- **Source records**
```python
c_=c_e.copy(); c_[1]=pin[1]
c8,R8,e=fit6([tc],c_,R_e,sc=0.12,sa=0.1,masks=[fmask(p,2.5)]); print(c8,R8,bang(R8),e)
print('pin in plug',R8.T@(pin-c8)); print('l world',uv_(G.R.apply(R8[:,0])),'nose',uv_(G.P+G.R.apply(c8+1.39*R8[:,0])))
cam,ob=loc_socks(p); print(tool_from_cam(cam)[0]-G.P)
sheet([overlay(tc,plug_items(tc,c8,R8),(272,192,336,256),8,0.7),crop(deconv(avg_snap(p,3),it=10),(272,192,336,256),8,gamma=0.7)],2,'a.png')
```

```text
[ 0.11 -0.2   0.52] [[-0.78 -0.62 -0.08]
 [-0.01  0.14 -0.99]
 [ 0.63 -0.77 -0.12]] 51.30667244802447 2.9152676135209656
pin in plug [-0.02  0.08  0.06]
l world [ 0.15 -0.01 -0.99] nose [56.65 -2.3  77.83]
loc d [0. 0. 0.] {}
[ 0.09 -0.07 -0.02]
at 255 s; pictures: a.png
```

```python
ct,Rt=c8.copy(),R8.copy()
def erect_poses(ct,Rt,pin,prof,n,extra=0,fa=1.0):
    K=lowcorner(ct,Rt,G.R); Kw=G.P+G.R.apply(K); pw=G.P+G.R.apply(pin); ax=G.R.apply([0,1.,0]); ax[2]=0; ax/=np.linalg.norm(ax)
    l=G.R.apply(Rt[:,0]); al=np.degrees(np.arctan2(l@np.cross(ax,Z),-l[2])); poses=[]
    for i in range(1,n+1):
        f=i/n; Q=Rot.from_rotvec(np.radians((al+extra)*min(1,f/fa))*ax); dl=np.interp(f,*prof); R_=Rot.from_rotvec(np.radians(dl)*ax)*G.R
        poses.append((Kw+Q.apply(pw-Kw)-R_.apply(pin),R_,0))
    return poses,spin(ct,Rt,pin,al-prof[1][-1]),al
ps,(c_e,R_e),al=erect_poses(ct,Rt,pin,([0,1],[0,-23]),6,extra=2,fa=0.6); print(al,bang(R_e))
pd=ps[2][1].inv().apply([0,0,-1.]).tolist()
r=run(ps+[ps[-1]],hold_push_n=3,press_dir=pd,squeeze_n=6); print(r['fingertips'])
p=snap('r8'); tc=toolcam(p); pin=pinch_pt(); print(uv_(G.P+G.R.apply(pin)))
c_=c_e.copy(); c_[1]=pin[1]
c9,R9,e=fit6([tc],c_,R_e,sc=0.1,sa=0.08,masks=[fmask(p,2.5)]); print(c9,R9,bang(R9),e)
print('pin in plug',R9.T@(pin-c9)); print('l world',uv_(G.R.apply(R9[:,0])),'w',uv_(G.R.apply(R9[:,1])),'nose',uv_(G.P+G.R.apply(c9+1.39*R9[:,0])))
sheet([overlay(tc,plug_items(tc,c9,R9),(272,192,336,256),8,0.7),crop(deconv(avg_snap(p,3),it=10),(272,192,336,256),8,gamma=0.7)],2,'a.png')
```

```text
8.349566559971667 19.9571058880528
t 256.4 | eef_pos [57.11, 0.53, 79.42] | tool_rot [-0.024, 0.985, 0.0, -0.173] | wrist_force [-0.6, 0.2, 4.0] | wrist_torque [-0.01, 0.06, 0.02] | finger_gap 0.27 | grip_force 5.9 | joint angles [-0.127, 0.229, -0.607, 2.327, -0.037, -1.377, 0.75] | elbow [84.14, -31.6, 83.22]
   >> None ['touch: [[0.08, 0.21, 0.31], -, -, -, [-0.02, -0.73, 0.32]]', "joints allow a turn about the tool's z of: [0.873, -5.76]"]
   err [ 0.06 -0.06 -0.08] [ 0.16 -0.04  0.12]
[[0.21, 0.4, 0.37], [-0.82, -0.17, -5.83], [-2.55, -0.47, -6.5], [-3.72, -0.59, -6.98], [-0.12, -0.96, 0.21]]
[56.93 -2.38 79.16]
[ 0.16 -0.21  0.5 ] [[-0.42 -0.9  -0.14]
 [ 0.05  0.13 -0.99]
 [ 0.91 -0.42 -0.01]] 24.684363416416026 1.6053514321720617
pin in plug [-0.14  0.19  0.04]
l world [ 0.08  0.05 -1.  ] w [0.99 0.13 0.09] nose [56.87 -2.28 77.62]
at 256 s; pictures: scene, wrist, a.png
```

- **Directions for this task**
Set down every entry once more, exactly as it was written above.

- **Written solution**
```python
c_=c_e.copy(); c_[1]=pin[1]
c8,R8,e=fit6([tc],c_,R_e,sc=0.12,sa=0.1,masks=[fmask(p,2.5)]); print(c8,R8,bang(R8),e)
print('pin in plug',R8.T@(pin-c8)); print('l world',uv_(G.R.apply(R8[:,0])),'nose',uv_(G.P+G.R.apply(c8+1.39*R8[:,0])))
cam,ob=loc_socks(p); print(tool_from_cam(cam)[0]-G.P)
sheet([overlay(tc,plug_items(tc,c8,R8),(272,192,336,256),8,0.7),crop(deconv(avg_snap(p,3),it=10),(272,192,336,256),8,gamma=0.7)],2,'a.png')
```

```text
[ 0.11 -0.2   0.52] [[-0.78 -0.62 -0.08]
 [-0.01  0.14 -0.99]
 [ 0.63 -0.77 -0.12]] 51.30667244802447 2.9152676135209656
pin in plug [-0.02  0.08  0.06]
l world [ 0.15 -0.01 -0.99] nose [56.65 -2.3  77.83]
loc d [0. 0. 0.] {}
[ 0.09 -0.07 -0.02]
at 255 s; pictures: a.png
```

```python
ct,Rt=c8.copy(),R8.copy()
def erect_poses(ct,Rt,pin,prof,n,extra=0,fa=1.0):
    K=lowcorner(ct,Rt,G.R); Kw=G.P+G.R.apply(K); pw=G.P+G.R.apply(pin); ax=G.R.apply([0,1.,0]); ax[2]=0; ax/=np.linalg.norm(ax)
    l=G.R.apply(Rt[:,0]); al=np.degrees(np.arctan2(l@np.cross(ax,Z),-l[2])); poses=[]
    for i in range(1,n+1):
        f=i/n; Q=Rot.from_rotvec(np.radians((al+extra)*min(1,f/fa))*ax); dl=np.interp(f,*prof); R_=Rot.from_rotvec(np.radians(dl)*ax)*G.R
        poses.append((Kw+Q.apply(pw-Kw)-R_.apply(pin),R_,0))
    return poses,spin(ct,Rt,pin,al-prof[1][-1]),al
ps,(c_e,R_e),al=erect_poses(ct,Rt,pin,([0,1],[0,-23]),6,extra=2,fa=0.6); print(al,bang(R_e))
pd=ps[2][1].inv().apply([0,0,-1.]).tolist()
r=run(ps+[ps[-1]],hold_push_n=3,press_dir=pd,squeeze_n=6); print(r['fingertips'])
p=snap('r8'); tc=toolcam(p); pin=pinch_pt(); print(uv_(G.P+G.R.apply(pin)))
c_=c_e.copy(); c_[1]=pin[1]
c9,R9,e=fit6([tc],c_,R_e,sc=0.1,sa=0.08,masks=[fmask(p,2.5)]); print(c9,R9,bang(R9),e)
print('pin in plug',R9.T@(pin-c9)); print('l world',uv_(G.R.apply(R9[:,0])),'w',uv_(G.R.apply(R9[:,1])),'nose',uv_(G.P+G.R.apply(c9+1.39*R9[:,0])))
sheet([overlay(tc,plug_items(tc,c9,R9),(272,192,336,256),8,0.7),crop(deconv(avg_snap(p,3),it=10),(272,192,336,256),8,gamma=0.7)],2,'a.png')
```

```text
8.349566559971667 19.9571058880528
t 256.4 | eef_pos [57.11, 0.53, 79.42] | tool_rot [-0.024, 0.985, 0.0, -0.173] | wrist_force [-0.6, 0.2, 4.0] | wrist_torque [-0.01, 0.06, 0.02] | finger_gap 0.27 | grip_force 5.9 | joint angles [-0.127, 0.229, -0.607, 2.327, -0.037, -1.377, 0.75] | elbow [84.14, -31.6, 83.22]
   >> None ['touch: [[0.08, 0.21, 0.31], -, -, -, [-0.02, -0.73, 0.32]]', "joints allow a turn about the tool's z of: [0.873, -5.76]"]
   err [ 0.06 -0.06 -0.08] [ 0.16 -0.04  0.12]
[[0.21, 0.4, 0.37], [-0.82, -0.17, -5.83], [-2.55, -0.47, -6.5], [-3.72, -0.59, -6.98], [-0.12, -0.96, 0.21]]
[56.93 -2.38 79.16]
[ 0.16 -0.21  0.5 ] [[-0.42 -0.9  -0.14]
 [ 0.05  0.13 -0.99]
 [ 0.91 -0.42 -0.01]] 24.684363416416026 1.6053514321720617
pin in plug [-0.14  0.19  0.04]
l world [ 0.08  0.05 -1.  ] w [0.99 0.13 0.09] nose [56.87 -2.28 77.62]
at 256 s; pictures: scene, wrist, a.png
```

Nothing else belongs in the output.